Nacer Djabi, sociologue algérien: "On a l’impression que le pouvoir fonce dans le mur"

Le sociologue algérien Nacer Djabi

Le sociologue algérien Nacer Djabi . DR

Revue de presseKiosque360. Dans une interview publiée par le quotidien français Le Monde, la journaliste Charlotte Bozonnet s’entretient avec Nacer Djabi, sociologue, qui revient sur les résultats du scrutin législatif du 4 mai dernier en Algérie.

Le 11/05/2017 à 18h55

Ce jeudi 11 mai, le quotidien français le Monde a publié, sur son site internet, un article intitulé «Algérie: Les votes blancs ont été plus nombreux que ceux pour le FLN», dans lequel la journaliste Charlotte Bozonnet s’entretient avec Nacer Djabi, sociologue algérien, qui revient sur les résultats du scrutin législatif du 4 mai dernier, en Algérie.

Le sociologue Nacer Djabi souligne le dépit exprimé par la société algérienne face à l’immobilisme politique. Une attitude qui se traduit par l’absentéisme, puisque le taux de participation officiel est de 35%.

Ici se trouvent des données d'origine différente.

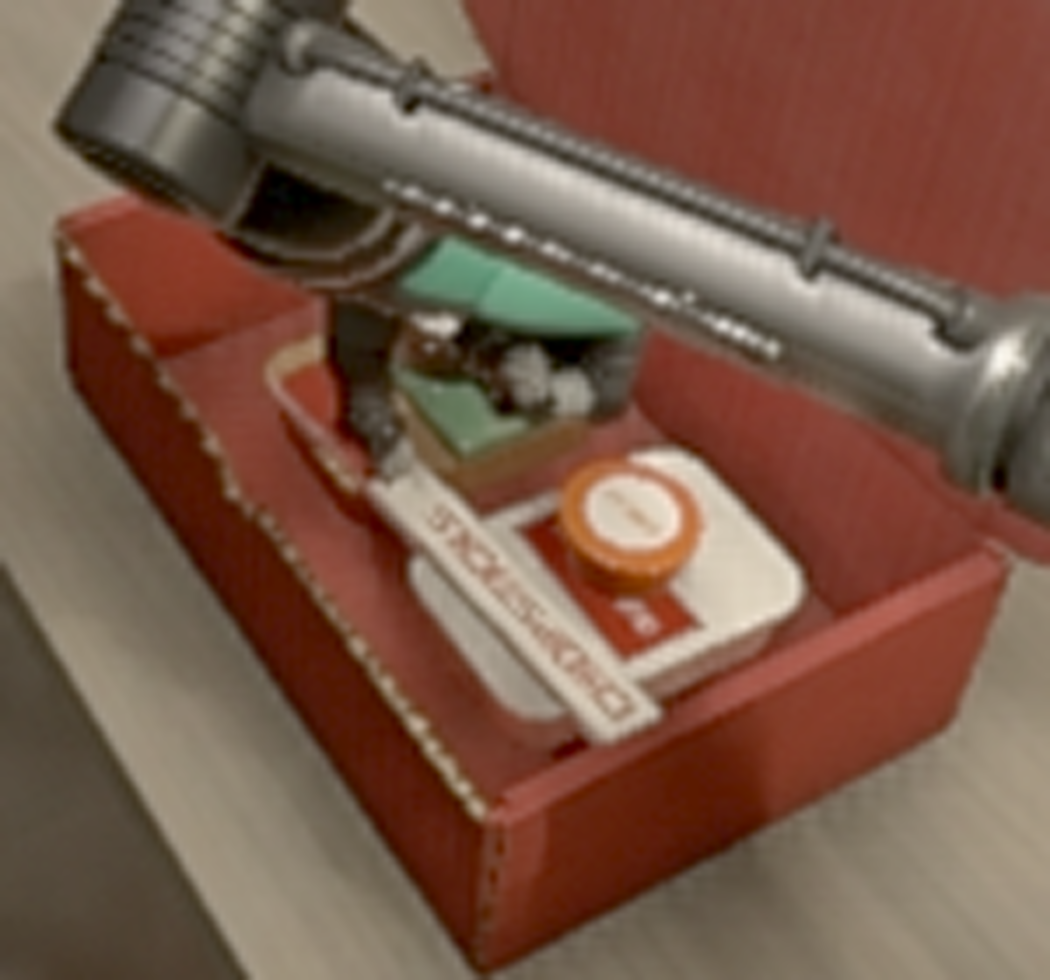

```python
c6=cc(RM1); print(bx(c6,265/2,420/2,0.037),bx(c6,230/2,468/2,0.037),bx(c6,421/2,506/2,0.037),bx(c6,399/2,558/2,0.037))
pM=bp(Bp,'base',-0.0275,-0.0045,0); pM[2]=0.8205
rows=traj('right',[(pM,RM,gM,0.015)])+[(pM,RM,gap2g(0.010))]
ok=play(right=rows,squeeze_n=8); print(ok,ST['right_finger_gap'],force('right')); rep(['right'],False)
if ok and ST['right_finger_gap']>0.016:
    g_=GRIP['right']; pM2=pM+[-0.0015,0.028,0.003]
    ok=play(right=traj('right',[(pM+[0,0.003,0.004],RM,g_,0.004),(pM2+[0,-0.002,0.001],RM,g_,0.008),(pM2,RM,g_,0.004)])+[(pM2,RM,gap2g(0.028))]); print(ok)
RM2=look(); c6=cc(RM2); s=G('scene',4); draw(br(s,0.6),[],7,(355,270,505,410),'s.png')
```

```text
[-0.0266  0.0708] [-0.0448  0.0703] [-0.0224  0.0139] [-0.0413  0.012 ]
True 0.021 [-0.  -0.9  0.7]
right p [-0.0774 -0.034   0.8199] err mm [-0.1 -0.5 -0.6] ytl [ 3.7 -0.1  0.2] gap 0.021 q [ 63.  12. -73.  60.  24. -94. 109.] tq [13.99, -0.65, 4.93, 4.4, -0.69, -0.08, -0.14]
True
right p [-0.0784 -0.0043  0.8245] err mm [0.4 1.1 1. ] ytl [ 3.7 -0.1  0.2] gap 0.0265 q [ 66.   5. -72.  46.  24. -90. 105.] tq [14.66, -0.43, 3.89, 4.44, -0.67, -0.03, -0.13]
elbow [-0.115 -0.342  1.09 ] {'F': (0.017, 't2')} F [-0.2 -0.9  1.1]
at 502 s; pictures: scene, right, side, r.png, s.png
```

Le sociologue explique que «le pouvoir voulait 50% à 55% de participation pour montrer que les gens s’intéressent à la vie politique». «Tandis que, pour la population, le vote, c’est la seule façon de manifester son mécontentement», poursuit-il. Il affirme également que ce scrutin a connu un fait nouveau, celui du vote blanc. Car il est difficile pour les fonctionnaires et les habitants des petites villes de ne pas se rendre aux urnes. «Ils pensent qu’avoir sa carte de votant tamponnée permet de ne pas avoir de problème avec l’administration».

Il confie également des chiffres à la journaliste. C’est ainsi que, révèle le Conseil constitutionnel algérien, 1.757.043 bulletins nuls. «C’est plus que les voix recueillies par le FLN: 1.681.321 suffrages! C’est une façon pour ces électeurs de s’exprimer, de dire qu’ils refusent de jouer le jeu mais de manière pacifique», analyse-t-il.

Le contexte où se sont déroulées ces élections expliquent les résultats. «Il n’est pas normal qu’un parti reste au pouvoir plus de cinquante ans. Or, le seul moyen dont ils disposent pour dire "non" est l’abstention».

Revenant sur la campagne qui a précédé les votations, Nacer Djabi relève les appels au boycott «venant non pas des partis mais de la société civile. Est-ce un phénomène nouveau?», lui demande la journaliste du Monde. Il confirme que le phénomène est apparu en 2012. A travers les réseaux sociaux, les jeunes expriment aussi bien des sentiments de colère qu'un désintérêt. Il prend pour exemple une vidéo diffusée sur la toile «Mansotich » (je ne saute pas), qui a enregistré près de 4 millions vues.

Pour lui, «les Algériens voient bien que les élections sont entachées de corruption: les places dans les listes sont monnayées». Il fait un retour en arrière et rappelle qu’auparavant, «des membres de la classe moyenne, fonctionnaires surtout, pouvaient se présenter aux élections. Depuis 2007, (...) ce sont les grands hommes d’affaires qui s’intéressent à la vie politique. Ils sont candidats, achètent leur place sur les listes pour avoir une bonne position».

Il commente également les résultats des deux partis de l’alliance présidentielle: FLN et RND. Le premier recule de 50 sièges, le second progresse de 30. «Nous avons un parti unique à deux têtes. Il s’agit de vases communiquant: ce que le FLN perd, le RND le gagne», lance le sociologue.

Evoquant les partis islamistes, arrivés en troisième position, il explique qu’«ils sont différents du FIS, dont ils n’ont pas la base populaire. Ce sont des gens intégrés dans le système, qui veulent être une force politique».

Pour leur part, les nombreux partis dits d’opposition n’arrivent pas à faire le contrepoids avec les formations politiques au pouvoir. «Parce que le jeu politique est biaisé avant même les élections. On ne laisse pas travailler les partis. On empêche des réunions, des manifestations, on leur interdit une visibilité médiatique», indique-t-il.

En conclusion, il confirme que «les signes de grand mécontentement sont là. Il y a des transformations profondes au sein de la société algérienne, comme l’ont montré ces vidéos de jeunes youtubeurs pendant la campagne électorale». «On a l’impression que le pouvoir, au lieu d’y répondre, fonce dans le mur», ajoute-t-il.